Continuous and correlated nucleation during nonstandard island growth at Ag/Si(111)-7x7 heteroepitaxy

TL;DR

This study combines experiments and simulations to understand how Ag atoms nucleate and grow on Si(111)-7x7, revealing correlated nucleation and specific growth mechanisms during heteroepitaxy.

Contribution

It introduces a coarse-grained kinetic Monte Carlo model that captures correlated nucleation and provides new parameters for Ag atom behavior in heteroepitaxial growth.

Findings

Small islands dominate growth at all stages.

Growth proceeds via continuous nucleation and coalescence.

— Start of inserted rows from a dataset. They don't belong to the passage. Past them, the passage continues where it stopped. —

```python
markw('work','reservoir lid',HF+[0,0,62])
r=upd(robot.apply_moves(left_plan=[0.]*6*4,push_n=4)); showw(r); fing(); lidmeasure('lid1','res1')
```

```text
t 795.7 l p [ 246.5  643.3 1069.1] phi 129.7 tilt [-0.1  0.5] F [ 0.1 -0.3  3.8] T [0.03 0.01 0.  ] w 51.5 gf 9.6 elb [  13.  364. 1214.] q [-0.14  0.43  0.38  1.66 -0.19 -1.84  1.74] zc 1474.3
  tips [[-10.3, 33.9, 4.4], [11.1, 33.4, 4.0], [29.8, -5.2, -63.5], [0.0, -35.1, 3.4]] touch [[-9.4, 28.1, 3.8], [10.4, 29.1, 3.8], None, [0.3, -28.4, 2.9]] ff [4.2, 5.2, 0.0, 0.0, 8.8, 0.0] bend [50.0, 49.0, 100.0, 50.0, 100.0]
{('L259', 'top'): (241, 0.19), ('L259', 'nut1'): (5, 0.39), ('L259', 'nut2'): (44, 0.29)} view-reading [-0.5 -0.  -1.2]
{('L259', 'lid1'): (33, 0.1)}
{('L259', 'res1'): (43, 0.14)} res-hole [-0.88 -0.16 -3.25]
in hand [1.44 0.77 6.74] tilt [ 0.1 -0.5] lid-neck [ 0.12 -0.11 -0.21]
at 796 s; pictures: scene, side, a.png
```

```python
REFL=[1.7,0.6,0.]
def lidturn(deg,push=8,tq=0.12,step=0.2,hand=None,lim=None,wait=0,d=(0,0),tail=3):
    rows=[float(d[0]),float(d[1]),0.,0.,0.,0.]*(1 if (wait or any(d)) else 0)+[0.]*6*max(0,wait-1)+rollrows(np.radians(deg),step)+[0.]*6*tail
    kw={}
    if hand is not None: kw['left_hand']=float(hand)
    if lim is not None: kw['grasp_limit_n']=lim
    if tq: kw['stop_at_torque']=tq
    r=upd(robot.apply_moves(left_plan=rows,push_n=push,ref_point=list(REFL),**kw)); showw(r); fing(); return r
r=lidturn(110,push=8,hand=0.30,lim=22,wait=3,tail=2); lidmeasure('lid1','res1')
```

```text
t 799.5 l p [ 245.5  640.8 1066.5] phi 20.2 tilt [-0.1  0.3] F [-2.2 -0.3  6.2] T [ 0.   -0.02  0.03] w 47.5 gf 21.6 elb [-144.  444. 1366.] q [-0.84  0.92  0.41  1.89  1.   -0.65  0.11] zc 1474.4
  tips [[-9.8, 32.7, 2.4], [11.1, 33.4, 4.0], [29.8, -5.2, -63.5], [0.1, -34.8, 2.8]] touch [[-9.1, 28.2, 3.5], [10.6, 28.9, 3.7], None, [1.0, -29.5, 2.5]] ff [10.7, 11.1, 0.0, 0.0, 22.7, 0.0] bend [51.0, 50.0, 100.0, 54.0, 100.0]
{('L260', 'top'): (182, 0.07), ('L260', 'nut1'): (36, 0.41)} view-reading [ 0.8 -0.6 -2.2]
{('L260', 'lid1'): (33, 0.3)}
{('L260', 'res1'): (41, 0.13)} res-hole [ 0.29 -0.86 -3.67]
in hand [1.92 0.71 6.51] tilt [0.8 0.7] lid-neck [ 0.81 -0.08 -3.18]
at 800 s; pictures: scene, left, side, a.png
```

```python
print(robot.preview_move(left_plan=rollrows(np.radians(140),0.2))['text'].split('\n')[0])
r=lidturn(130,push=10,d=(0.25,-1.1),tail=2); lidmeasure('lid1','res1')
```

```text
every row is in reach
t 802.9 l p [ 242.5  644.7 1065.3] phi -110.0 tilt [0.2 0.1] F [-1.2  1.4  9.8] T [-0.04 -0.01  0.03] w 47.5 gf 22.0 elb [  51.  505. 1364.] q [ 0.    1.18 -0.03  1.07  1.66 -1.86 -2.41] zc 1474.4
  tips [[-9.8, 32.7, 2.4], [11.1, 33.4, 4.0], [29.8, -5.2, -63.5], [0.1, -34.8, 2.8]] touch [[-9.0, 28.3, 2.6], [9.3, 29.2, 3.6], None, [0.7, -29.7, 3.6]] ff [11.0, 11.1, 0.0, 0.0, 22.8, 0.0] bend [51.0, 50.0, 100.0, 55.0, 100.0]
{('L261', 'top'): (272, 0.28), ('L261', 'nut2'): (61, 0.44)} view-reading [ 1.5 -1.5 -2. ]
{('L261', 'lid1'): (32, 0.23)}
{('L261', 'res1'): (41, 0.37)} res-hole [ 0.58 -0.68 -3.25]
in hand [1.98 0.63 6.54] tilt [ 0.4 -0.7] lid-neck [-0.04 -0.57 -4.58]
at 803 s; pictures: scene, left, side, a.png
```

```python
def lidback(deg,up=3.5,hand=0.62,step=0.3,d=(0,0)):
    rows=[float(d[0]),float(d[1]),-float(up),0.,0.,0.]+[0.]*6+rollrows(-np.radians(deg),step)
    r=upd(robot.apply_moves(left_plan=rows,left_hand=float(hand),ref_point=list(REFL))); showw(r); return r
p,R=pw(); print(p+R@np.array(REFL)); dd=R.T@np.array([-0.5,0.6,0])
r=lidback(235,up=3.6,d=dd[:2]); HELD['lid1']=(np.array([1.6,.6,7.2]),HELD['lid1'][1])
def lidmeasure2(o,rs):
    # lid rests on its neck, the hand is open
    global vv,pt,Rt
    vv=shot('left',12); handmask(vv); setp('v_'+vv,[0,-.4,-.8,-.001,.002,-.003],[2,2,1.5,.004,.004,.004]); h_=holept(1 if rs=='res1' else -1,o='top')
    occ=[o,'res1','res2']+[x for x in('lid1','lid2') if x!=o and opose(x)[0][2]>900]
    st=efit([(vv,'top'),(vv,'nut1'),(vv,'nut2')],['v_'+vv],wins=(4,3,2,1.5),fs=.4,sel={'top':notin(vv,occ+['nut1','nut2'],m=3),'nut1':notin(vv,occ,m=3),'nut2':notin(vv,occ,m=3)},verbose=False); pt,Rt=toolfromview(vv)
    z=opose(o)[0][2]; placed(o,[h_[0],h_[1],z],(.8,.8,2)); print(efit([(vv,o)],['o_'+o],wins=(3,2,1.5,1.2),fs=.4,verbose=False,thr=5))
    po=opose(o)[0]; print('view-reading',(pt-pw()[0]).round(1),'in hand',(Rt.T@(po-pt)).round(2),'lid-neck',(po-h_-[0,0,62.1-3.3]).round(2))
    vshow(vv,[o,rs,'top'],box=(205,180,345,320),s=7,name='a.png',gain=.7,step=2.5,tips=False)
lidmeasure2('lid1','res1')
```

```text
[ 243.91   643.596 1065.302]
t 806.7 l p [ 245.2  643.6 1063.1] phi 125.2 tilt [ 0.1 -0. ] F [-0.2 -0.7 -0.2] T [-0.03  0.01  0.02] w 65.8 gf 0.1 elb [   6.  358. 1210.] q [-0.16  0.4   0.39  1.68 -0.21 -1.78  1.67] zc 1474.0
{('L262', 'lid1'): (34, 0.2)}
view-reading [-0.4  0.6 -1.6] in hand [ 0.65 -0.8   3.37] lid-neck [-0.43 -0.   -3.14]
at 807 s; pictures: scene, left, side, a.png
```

Model accurately fits experimental data on HUC occupation.

Abstract

We present a combined experimental and theoretical study of submonolayer heteroepitaxial growth of Ag on Si(111)-7x7 at temperatures from 420 K to 550 K when Ag atoms can easily diffuse on the surface and the reconstruction 7x7 remains stable. STM measurements for coverages from 0.05 ML to 0.6 ML show that there is an excess of smallest islands (each of them fills up just one half-unit cell - HUC) in all stages of growth. Formation of 2D wetting layer proceeds by continuous nucleation of the smallest islands in the proximity of larger 2D islands (extended over several HUCs) and following coalescence with them. Such a growth scenario is verified by kinetic Monte Carlo simulation which uses a coarse-grained model based on a limited capacity of HUC and a mechanism which increases nucleation probability in a neighbourhood of already saturated HUCs (correlated nucleation). The model provides a good fit for experimental dependences of the relative number of Ag-occupied HUCs and the preference in occupation of faulted HUCs on temperature and amount of deposited Ag. Parameters obtained for the hopping of Ag adatoms between HUCs agree with those reported earlier for initial stages of growth. The model provides two new parameters - maximum number of Ag atoms inside HUC, and on HUC boundary.